Emilia Romagna: 400 scosse in tre giorni, si teme il “Big One”

Continua a tremare la terra emiliana, nella notte, nella fascia oraria compresa fra la mezzanotte e le 5:20 del mattino, l’Istituto Nazionale di Geofisica e Vulcanologia ha registrato 23 nuove scosse, la più forte delle quali è avvenuta alle  00:42 con magnitudo 2.9 ed epicentro vicino ai comuni modenesi di Camposanto, Cavezzo, Medolla, Mirandola e San Felice sul Panaro.

Ricordiamo che in queste zone dalla prima violenta scossa dello scorso venti maggio la terra non a smesso di tremare nemmeno per un giorno ed il bilancio complessivo di danni e vittime si fa ogni giorno più alto: 24 morti (sopratutto operai rimasti schiacciati sotto le macerie dei tantissimi capannoni industriali crollati benché di recente costruzione), 350 feriti, 15.000 sfollati, centinaia di case ed edifici inagibili e danni all’economia locale per milioni di euro.
Mentre la procura di Modena ha aperto un’inchiesta per far luce sui crolli dei capannoni industriali  crollati seppur dichiarati a norma la popolazione è chiamata a far i conti con un altro grave fenomeno: quello dello sciacallaggio.
Ogni giorno si fanno sempre più difficili le condizioni degli sfollati: nelle cinque tendopoli di Finale Emilia, così come nelle altre della Bassa allestite dopo i sisma del 20 e del 29 maggio, sta per scoppiare un’altra emergenza, quella del caldo. A Finale sono ospitate circa 2200 persone ma il sindaco Fernando Ferioli, accogliendo la proposta del prefetto Franco Gabrielli, invita le persone ad accettare l’ospitalità negli alberghi. Ferioli ha affermato che: “Quando arriveranno le ondate di calore che qui possono raggiungere i 40 gradi nelle tende sarà impossibile stare e non potremo installare condizionatori perché non abbiamo energia elettrica sufficiente”.

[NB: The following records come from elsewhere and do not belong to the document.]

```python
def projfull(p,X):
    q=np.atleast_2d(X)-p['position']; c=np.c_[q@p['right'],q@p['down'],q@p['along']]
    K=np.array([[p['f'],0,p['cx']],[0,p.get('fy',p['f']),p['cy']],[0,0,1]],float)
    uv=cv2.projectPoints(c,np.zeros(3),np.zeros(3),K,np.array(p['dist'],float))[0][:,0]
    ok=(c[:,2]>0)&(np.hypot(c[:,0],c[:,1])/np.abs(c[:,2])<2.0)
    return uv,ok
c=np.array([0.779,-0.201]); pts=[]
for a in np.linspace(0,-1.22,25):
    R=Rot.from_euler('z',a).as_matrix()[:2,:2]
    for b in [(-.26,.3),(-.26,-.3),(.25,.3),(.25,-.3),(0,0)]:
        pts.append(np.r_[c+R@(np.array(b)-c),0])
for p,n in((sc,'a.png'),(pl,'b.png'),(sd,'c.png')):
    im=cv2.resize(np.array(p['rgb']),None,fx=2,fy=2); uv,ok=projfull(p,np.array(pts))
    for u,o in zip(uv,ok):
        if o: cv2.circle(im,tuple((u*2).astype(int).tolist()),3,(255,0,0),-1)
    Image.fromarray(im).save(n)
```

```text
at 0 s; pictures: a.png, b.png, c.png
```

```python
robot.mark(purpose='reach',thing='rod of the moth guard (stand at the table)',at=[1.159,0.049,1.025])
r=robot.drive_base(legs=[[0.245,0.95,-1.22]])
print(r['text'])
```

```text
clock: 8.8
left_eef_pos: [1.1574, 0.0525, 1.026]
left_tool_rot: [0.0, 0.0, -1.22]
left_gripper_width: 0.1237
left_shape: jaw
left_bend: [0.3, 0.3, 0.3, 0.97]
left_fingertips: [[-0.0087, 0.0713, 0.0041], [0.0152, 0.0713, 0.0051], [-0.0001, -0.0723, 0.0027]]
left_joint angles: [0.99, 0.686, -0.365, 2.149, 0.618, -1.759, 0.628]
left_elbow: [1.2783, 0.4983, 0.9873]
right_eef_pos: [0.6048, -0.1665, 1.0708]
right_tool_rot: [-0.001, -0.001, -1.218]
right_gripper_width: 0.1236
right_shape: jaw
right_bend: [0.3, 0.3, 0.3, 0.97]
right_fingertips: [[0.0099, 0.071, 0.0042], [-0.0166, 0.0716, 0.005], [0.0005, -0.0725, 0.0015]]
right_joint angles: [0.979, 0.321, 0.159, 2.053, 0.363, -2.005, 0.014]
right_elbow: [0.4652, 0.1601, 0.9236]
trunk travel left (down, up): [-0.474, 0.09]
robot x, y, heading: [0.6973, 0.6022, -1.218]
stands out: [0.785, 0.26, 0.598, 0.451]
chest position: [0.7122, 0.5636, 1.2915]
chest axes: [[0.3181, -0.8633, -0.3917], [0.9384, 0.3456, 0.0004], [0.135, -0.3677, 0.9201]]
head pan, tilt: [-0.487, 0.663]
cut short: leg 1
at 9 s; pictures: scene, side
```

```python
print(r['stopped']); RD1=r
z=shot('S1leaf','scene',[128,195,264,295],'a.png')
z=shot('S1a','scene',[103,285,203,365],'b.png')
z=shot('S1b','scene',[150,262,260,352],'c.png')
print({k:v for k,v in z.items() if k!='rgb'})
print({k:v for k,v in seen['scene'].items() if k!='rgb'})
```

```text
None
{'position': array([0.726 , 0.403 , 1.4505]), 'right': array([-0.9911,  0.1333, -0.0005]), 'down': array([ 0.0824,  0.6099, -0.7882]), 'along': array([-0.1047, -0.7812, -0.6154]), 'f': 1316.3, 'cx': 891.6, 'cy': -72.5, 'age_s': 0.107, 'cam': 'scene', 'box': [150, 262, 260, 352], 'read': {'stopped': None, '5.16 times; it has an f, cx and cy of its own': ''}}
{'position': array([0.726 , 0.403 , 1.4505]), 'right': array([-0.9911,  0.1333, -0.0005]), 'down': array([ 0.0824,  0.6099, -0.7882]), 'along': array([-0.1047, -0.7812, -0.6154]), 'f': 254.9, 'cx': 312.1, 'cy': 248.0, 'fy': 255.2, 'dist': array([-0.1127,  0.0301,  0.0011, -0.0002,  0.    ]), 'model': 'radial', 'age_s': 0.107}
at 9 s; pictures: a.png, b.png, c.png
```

Aggiornamento delle ore 17:21

Mentre la terra in Emilia è continuata a tremare anche nel pomeriggio il Capo dello Stato Giorgio Napolitano, in un video-messaggio per le celebrazioni del 2 Giugno, ha dichiarato che: “L’impegno dello Stato e la solidarietà nazionale non mancheranno per assistere le popolazioni che soffrono e per far partire la ricostruzione. Ce la faremo, e lo dico con fiducia innanzitutto a voi, gente emiliana, conoscendo la vostra tempra”.
Negli ultimi tre giorni si contano oltre 400 scosse nei territori compresi tra il modenese e le province di Ferrara e Mantova, un numero incredibile, senza precedenti che sta mettendo in ginocchio la popolazione e la sua economia e che sta facendo crescere giorno dopo giorno non solo l’allarme dovuto dall’azione indegna degli sciacalli ma anche per la paura dell’arrivo del così detto “Big One”. Si tratta della paura che a tutte queste scosse di minor entità possa seguirne una molto violenta, dagli effetti devastanti. La Protezione civile e l’INGV però hanno rassicurato i cittadini affermando che “lo stato attuale delle conoscenze non consente di stabilire quante scosse e di quale intensità potranno ancora interessare la stessa area”.